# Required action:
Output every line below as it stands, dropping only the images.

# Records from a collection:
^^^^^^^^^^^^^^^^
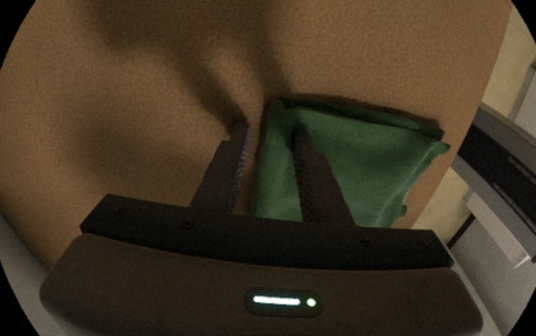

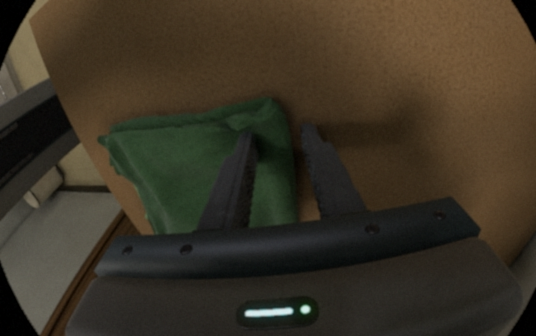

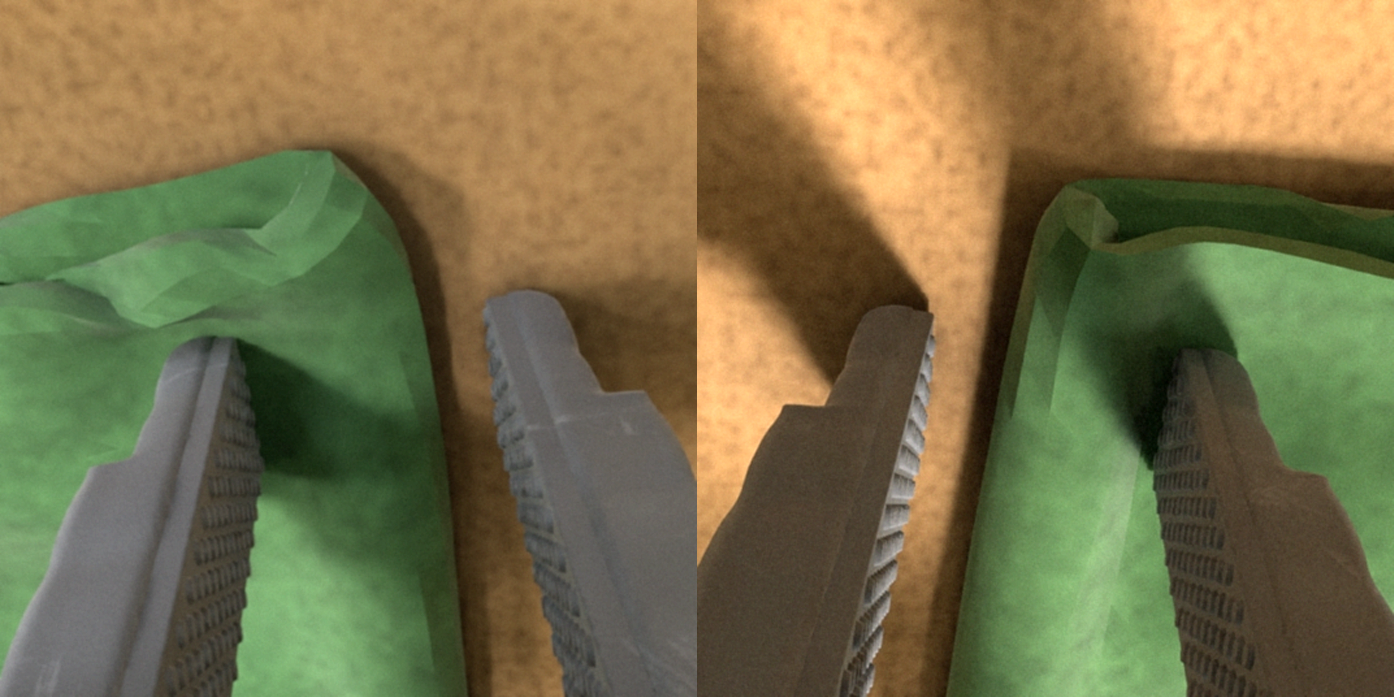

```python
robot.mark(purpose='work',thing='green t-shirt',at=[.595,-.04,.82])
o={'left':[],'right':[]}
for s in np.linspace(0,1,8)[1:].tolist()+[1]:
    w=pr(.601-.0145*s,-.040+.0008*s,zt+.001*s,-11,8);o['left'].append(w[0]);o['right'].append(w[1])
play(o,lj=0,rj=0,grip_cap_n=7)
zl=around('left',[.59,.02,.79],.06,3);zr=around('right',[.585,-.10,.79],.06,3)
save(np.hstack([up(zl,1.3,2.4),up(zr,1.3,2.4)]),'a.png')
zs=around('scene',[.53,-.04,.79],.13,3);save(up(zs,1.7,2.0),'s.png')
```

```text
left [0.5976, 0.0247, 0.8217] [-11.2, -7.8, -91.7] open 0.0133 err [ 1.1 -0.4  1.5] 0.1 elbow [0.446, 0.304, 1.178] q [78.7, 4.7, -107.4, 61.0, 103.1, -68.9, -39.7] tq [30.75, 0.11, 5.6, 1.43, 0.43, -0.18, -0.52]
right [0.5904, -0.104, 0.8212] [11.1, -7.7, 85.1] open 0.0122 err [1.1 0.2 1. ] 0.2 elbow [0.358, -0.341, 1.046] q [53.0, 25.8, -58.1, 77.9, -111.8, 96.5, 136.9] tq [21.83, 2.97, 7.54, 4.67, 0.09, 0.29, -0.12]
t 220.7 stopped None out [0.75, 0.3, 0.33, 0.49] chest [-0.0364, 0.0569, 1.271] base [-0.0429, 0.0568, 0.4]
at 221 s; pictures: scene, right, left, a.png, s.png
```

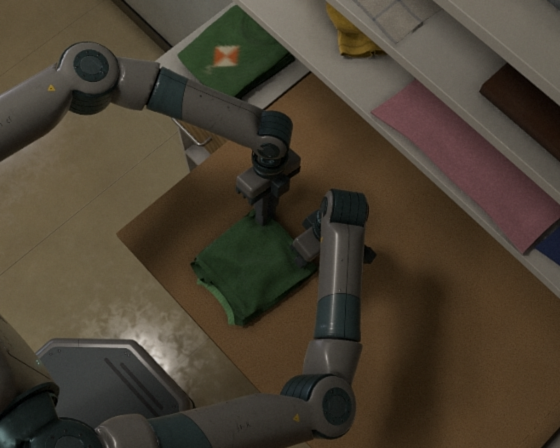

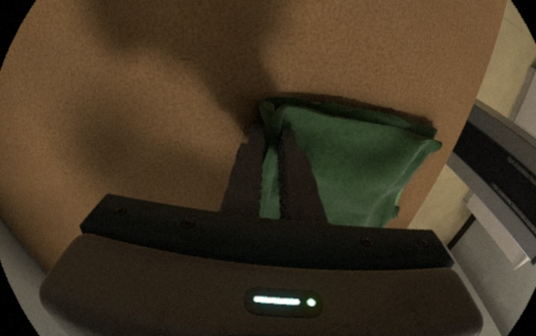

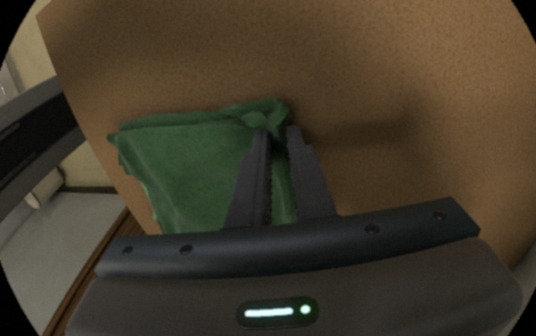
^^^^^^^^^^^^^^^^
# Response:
```python
robot.mark(purpose='work',thing='green t-shirt',at=[.595,-.04,.82])
o={'left':[],'right':[]}
for s in np.linspace(0,1,8)[1:].tolist()+[1]:
    w=pr(.601-.0145*s,-.040+.0008*s,zt+.001*s,-11,8);o['left'].append(w[0]);o['right'].append(w[1])
play(o,lj=0,rj=0,grip_cap_n=7)
zl=around('left',[.59,.02,.79],.06,3);zr=around('right',[.585,-.10,.79],.06,3)
save(np.hstack([up(zl,1.3,2.4),up(zr,1.3,2.4)]),'a.png')
zs=around('scene',[.53,-.04,.79],.13,3);save(up(zs,1.7,2.0),'s.png')
```

```text
left [0.5976, 0.0247, 0.8217] [-11.2, -7.8, -91.7] open 0.0133 err [ 1.1 -0.4  1.5] 0.1 elbow [0.446, 0.304, 1.178] q [78.7, 4.7, -107.4, 61.0, 103.1, -68.9, -39.7] tq [30.75, 0.11, 5.6, 1.43, 0.43, -0.18, -0.52]
right [0.5904, -0.104, 0.8212] [11.1, -7.7, 85.1] open 0.0122 err [1.1 0.2 1. ] 0.2 elbow [0.358, -0.341, 1.046] q [53.0, 25.8, -58.1, 77.9, -111.8, 96.5, 136.9] tq [21.83, 2.97, 7.54, 4.67, 0.09, 0.29, -0.12]
t 220.7 stopped None out [0.75, 0.3, 0.33, 0.49] chest [-0.0364, 0.0569, 1.271] base [-0.0429, 0.0568, 0.4]
at 221 s; pictures: scene, right, left, a.png, s.png
```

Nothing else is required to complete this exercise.